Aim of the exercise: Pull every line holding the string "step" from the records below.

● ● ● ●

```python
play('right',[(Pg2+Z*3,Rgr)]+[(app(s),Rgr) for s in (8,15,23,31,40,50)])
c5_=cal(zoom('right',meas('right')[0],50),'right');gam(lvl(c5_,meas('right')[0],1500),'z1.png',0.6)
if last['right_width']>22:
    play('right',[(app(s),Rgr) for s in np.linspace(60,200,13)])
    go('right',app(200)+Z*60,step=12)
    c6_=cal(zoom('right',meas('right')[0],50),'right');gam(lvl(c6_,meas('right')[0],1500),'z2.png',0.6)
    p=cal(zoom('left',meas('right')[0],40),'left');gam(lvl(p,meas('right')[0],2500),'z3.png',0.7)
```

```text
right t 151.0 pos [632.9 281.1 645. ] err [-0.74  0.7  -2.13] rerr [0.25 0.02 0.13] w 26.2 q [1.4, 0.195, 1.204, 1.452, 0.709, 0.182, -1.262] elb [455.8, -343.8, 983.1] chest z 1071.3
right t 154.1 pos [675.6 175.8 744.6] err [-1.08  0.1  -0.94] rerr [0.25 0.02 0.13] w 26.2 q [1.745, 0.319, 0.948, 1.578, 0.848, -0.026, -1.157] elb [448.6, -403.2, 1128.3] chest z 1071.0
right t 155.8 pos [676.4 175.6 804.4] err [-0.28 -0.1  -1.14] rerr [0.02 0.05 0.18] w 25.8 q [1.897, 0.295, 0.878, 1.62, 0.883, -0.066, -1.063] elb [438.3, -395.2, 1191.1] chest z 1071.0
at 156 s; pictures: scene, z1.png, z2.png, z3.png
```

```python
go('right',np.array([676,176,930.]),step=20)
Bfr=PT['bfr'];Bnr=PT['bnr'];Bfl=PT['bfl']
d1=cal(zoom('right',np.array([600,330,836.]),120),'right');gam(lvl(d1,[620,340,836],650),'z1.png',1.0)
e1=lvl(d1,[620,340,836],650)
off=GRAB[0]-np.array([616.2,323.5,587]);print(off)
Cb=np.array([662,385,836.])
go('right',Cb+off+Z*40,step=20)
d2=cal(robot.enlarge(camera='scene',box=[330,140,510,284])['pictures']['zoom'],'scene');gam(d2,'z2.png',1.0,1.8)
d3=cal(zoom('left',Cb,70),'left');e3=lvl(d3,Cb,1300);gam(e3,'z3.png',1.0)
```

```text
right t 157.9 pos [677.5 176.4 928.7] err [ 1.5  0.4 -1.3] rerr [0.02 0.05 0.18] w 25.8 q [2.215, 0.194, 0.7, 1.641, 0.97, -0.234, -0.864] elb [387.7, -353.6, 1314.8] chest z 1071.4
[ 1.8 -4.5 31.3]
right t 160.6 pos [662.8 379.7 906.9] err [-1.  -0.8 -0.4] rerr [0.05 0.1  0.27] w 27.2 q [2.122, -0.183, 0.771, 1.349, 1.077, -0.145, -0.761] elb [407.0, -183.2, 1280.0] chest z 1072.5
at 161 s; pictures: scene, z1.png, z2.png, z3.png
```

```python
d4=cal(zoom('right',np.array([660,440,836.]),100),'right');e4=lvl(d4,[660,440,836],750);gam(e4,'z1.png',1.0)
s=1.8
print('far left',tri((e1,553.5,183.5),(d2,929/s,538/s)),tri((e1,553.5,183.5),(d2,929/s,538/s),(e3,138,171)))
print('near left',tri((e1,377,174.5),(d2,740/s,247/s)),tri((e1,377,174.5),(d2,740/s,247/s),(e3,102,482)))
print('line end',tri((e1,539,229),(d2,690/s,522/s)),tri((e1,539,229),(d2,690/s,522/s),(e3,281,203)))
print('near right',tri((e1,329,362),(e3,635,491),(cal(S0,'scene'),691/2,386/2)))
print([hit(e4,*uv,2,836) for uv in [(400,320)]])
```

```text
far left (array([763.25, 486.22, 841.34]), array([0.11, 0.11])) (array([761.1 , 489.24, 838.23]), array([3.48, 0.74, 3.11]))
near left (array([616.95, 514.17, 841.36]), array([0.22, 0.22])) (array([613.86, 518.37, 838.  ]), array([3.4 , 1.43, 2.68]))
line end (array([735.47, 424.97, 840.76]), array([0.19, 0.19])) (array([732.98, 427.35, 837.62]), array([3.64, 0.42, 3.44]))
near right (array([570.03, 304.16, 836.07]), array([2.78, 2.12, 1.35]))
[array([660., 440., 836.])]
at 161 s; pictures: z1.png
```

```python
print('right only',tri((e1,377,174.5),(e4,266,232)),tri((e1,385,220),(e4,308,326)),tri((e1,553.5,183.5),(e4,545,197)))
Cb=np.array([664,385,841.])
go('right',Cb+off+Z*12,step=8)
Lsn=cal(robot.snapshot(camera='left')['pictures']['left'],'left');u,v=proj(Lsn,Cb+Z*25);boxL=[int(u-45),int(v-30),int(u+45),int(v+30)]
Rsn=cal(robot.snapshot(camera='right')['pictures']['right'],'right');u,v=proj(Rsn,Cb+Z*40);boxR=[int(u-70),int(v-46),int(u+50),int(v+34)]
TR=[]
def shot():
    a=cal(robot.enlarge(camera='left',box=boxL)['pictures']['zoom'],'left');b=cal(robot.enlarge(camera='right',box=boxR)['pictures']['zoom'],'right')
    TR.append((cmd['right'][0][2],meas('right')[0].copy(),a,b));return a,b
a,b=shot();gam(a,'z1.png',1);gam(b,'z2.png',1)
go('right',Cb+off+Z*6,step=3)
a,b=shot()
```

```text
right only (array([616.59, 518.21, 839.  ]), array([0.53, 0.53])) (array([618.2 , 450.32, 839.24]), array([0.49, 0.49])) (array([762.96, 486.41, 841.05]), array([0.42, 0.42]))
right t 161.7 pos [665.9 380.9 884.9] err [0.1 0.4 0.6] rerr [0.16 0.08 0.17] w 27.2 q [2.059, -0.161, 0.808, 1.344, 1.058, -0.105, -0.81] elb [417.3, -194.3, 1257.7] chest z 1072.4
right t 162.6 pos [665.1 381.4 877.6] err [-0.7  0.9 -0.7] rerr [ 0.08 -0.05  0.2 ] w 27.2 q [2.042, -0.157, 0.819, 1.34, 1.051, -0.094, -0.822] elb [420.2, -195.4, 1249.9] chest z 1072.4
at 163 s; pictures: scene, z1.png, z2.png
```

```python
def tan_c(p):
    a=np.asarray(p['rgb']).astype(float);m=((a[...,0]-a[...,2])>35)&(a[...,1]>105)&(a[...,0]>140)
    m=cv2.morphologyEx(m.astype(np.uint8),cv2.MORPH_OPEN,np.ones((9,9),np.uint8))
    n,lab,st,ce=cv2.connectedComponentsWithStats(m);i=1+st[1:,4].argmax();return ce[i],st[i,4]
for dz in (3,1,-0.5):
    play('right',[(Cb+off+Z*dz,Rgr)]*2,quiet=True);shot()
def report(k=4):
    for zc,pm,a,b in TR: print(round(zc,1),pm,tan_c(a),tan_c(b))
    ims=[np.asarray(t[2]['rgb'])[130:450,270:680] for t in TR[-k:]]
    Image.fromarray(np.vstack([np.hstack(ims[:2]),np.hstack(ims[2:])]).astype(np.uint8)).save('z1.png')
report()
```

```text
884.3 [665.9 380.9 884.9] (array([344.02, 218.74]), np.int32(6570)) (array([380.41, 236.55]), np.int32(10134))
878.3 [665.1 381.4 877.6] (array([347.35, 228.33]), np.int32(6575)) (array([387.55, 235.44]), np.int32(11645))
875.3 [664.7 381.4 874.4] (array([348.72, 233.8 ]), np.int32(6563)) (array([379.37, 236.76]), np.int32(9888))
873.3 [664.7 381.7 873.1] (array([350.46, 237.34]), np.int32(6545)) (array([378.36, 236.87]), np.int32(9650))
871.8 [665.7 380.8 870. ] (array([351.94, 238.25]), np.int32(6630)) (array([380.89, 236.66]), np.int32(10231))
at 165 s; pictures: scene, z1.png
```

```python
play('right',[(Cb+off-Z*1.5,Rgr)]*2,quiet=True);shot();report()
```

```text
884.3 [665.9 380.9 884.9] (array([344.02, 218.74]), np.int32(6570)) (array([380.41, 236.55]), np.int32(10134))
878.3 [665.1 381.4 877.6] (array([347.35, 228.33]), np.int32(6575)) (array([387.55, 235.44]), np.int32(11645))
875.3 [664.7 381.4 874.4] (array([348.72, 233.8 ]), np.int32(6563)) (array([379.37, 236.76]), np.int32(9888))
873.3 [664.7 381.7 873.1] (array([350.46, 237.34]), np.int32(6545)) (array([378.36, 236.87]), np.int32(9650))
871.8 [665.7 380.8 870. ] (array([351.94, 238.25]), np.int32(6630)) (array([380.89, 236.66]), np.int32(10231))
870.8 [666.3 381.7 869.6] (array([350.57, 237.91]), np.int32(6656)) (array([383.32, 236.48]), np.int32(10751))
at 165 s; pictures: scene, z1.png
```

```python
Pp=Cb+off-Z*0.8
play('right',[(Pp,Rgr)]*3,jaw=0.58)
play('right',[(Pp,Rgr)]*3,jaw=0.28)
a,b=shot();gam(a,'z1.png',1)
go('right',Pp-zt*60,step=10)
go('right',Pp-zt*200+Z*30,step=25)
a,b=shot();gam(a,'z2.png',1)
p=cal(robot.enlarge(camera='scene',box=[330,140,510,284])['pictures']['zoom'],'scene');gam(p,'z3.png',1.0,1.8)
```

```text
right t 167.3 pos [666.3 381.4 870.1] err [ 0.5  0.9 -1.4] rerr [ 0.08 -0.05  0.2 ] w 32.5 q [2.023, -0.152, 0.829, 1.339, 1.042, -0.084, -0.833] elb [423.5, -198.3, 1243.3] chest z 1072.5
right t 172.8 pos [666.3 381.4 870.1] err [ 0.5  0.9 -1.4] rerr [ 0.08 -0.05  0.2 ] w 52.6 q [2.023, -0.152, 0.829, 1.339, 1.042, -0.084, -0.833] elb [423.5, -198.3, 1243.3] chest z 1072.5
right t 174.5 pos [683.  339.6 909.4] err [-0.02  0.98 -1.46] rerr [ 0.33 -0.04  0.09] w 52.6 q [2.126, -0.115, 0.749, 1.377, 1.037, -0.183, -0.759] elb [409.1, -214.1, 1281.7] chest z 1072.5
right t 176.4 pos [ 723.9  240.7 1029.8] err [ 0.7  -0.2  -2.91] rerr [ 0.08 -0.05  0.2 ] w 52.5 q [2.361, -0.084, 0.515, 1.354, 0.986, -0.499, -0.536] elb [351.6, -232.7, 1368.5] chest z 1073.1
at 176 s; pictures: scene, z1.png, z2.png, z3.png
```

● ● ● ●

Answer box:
    go('right',app(200)+Z*60,step=12)
go('right',np.array([676,176,930.]),step=20)
go('right',Cb+off+Z*40,step=20)
go('right',Cb+off+Z*12,step=8)
go('right',Cb+off+Z*6,step=3)
go('right',Pp-zt*60,step=10)
go('right',Pp-zt*200+Z*30,step=25)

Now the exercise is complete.